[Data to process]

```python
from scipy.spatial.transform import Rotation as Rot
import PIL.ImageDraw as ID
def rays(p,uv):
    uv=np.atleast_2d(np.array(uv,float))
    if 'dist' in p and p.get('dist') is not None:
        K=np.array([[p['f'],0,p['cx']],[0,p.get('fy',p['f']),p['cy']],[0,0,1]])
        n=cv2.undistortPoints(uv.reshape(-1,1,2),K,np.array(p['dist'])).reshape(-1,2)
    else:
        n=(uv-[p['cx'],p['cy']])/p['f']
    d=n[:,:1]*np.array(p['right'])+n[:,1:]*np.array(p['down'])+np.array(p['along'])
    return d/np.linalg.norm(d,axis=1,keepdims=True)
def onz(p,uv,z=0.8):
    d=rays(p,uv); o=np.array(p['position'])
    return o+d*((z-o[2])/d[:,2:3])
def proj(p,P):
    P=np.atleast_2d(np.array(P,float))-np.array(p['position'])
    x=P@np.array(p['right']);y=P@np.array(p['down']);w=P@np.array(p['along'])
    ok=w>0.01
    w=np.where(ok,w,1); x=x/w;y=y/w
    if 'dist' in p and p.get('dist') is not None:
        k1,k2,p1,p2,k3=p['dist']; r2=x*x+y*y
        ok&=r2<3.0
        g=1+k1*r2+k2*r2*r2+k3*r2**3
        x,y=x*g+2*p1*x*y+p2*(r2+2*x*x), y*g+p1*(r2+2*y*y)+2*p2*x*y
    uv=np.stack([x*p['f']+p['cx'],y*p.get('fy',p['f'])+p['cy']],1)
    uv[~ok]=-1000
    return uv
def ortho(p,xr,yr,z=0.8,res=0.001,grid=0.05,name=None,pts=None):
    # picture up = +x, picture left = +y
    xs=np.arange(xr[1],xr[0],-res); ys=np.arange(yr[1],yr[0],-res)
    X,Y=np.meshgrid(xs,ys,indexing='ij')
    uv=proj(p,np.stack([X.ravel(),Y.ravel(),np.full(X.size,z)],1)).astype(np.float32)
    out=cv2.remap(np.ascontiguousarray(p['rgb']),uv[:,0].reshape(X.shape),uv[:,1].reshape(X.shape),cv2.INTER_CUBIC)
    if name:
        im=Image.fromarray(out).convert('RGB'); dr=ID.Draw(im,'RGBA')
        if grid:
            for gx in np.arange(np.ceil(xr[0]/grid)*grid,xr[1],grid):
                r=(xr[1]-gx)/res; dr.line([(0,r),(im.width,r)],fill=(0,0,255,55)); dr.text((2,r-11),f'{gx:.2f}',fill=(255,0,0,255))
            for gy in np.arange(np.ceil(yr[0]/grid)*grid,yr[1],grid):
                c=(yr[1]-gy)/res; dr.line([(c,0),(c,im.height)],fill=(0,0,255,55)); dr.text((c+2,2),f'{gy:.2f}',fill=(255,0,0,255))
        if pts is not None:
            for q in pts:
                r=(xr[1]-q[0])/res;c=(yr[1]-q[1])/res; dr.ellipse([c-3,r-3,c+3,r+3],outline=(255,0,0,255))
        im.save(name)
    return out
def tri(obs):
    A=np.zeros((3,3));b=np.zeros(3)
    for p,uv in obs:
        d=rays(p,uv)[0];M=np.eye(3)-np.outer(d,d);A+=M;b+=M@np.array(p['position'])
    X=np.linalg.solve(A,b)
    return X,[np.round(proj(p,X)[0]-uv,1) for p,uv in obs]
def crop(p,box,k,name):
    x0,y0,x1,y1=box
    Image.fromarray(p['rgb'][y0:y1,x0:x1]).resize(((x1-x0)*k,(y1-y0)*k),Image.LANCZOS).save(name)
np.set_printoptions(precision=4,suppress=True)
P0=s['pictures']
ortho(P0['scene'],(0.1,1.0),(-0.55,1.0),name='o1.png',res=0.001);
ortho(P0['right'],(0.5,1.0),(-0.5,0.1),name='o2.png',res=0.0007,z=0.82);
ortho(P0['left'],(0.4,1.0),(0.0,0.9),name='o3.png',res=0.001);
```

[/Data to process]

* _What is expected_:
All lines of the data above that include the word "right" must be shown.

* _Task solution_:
    d=n[:,:1]*np.array(p['right'])+n[:,1:]*np.array(p['down'])+np.array(p['along'])
    x=P@np.array(p['right']);y=P@np.array(p['down']);w=P@np.array(p['along'])
ortho(P0['right'],(0.5,1.0),(-0.5,0.1),name='o2.png',res=0.0007,z=0.82);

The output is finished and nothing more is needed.